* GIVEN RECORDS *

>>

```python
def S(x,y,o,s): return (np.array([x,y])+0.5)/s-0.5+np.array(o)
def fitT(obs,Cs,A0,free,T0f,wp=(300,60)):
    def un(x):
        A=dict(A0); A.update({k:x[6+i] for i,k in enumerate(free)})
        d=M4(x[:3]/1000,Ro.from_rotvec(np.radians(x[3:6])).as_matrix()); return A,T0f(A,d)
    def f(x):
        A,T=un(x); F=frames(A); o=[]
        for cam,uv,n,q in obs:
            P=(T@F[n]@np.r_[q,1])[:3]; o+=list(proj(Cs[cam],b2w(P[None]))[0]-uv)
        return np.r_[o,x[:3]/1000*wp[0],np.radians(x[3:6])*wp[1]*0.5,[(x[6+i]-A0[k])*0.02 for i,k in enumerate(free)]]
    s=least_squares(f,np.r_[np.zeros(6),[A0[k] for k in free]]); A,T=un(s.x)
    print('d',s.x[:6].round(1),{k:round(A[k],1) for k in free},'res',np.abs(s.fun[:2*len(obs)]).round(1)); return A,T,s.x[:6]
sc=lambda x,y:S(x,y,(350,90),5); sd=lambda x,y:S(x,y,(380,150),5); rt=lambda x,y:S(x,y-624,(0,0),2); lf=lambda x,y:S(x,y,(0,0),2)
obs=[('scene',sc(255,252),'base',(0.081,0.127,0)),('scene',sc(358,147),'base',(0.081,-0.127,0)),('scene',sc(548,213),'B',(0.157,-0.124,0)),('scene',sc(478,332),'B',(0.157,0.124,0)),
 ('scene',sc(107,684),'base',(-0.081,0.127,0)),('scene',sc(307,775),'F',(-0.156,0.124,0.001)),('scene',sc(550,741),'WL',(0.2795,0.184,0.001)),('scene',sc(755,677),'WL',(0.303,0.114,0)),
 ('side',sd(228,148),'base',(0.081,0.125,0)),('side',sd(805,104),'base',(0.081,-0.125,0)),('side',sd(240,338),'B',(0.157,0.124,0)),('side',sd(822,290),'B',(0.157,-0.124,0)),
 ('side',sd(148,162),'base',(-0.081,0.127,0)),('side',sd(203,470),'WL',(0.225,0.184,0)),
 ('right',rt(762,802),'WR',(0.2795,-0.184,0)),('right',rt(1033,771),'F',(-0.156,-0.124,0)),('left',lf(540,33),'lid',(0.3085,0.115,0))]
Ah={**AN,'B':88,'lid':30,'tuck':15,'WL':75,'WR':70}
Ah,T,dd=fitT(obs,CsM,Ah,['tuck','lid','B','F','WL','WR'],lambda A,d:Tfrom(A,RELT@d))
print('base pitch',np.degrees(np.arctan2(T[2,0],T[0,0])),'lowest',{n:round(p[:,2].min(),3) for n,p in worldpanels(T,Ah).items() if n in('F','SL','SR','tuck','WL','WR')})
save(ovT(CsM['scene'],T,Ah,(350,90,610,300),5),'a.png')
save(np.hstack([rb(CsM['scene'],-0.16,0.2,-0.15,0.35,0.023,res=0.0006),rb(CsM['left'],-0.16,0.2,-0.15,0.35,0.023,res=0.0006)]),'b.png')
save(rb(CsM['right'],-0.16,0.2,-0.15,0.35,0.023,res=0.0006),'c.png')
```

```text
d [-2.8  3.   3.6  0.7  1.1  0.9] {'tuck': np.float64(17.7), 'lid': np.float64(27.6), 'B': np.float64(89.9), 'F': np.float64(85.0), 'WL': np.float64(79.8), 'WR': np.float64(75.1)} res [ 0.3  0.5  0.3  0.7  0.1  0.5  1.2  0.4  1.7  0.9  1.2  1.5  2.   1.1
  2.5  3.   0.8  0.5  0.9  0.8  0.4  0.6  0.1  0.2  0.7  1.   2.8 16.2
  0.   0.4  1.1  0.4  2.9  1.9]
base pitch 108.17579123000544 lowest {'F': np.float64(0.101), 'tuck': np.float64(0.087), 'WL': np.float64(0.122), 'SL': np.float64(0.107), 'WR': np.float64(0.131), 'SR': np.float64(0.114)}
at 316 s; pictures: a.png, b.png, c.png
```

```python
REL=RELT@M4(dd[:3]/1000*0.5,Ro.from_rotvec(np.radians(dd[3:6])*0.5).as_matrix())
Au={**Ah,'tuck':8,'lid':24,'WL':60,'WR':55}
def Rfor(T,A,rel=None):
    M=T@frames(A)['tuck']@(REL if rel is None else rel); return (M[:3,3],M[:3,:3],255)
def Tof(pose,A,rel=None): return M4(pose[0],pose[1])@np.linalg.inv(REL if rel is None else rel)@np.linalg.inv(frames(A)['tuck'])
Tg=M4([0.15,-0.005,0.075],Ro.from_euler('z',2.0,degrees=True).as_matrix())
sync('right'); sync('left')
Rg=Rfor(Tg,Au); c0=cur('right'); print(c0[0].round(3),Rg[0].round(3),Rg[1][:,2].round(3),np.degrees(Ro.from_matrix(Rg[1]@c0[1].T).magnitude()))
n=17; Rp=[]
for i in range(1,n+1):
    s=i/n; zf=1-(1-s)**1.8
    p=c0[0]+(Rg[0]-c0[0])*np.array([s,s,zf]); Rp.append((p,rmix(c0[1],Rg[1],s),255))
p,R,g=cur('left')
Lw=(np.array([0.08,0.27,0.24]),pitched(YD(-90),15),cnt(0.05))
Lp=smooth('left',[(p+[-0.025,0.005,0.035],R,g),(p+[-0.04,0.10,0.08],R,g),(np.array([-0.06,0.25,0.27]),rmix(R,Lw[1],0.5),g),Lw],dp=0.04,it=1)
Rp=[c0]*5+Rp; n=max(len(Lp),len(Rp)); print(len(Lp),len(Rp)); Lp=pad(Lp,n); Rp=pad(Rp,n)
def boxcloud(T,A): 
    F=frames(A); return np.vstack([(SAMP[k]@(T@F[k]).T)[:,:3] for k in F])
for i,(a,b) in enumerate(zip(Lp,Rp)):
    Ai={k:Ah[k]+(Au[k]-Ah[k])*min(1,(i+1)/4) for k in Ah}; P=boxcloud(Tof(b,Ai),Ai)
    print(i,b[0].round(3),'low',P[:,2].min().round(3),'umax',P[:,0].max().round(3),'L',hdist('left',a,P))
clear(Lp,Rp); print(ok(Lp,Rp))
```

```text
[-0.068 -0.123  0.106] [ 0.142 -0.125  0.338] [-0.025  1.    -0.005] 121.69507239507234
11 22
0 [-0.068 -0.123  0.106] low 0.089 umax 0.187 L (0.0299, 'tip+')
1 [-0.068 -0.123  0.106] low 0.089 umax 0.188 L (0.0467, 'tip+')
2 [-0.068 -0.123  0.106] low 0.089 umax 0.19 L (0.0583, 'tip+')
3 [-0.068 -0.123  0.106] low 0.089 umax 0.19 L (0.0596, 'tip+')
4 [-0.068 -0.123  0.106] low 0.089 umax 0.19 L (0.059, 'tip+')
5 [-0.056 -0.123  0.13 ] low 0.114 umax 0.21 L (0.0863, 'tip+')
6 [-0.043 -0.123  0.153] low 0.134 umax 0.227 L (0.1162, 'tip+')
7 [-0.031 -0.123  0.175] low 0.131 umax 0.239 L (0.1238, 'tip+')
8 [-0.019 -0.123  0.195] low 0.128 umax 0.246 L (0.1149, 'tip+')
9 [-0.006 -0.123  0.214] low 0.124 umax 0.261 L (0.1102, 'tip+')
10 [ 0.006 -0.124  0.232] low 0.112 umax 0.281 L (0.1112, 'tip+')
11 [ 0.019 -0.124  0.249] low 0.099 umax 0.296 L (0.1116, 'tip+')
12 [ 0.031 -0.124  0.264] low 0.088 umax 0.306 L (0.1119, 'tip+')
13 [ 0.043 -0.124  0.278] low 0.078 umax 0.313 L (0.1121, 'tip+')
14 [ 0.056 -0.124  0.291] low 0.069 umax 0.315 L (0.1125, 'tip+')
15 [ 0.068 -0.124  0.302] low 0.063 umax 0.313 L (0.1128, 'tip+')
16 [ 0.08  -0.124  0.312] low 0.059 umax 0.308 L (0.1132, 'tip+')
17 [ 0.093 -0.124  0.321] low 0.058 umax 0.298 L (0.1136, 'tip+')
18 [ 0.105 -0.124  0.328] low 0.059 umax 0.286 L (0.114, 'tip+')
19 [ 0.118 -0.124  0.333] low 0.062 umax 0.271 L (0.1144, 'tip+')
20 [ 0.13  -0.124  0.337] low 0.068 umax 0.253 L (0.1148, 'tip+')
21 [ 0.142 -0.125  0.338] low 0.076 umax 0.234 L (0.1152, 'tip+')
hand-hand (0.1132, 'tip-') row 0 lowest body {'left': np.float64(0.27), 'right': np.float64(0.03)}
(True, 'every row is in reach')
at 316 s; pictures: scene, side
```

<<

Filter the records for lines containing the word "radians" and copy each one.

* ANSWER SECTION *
        d=M4(x[:3]/1000,Ro.from_rotvec(np.radians(x[3:6])).as_matrix()); return A,T0f(A,d)
        return np.r_[o,x[:3]/1000*wp[0],np.radians(x[3:6])*wp[1]*0.5,[(x[6+i]-A0[k])*0.02 for i,k in enumerate(free)]]
REL=RELT@M4(dd[:3]/1000*0.5,Ro.from_rotvec(np.radians(dd[3:6])*0.5).as_matrix())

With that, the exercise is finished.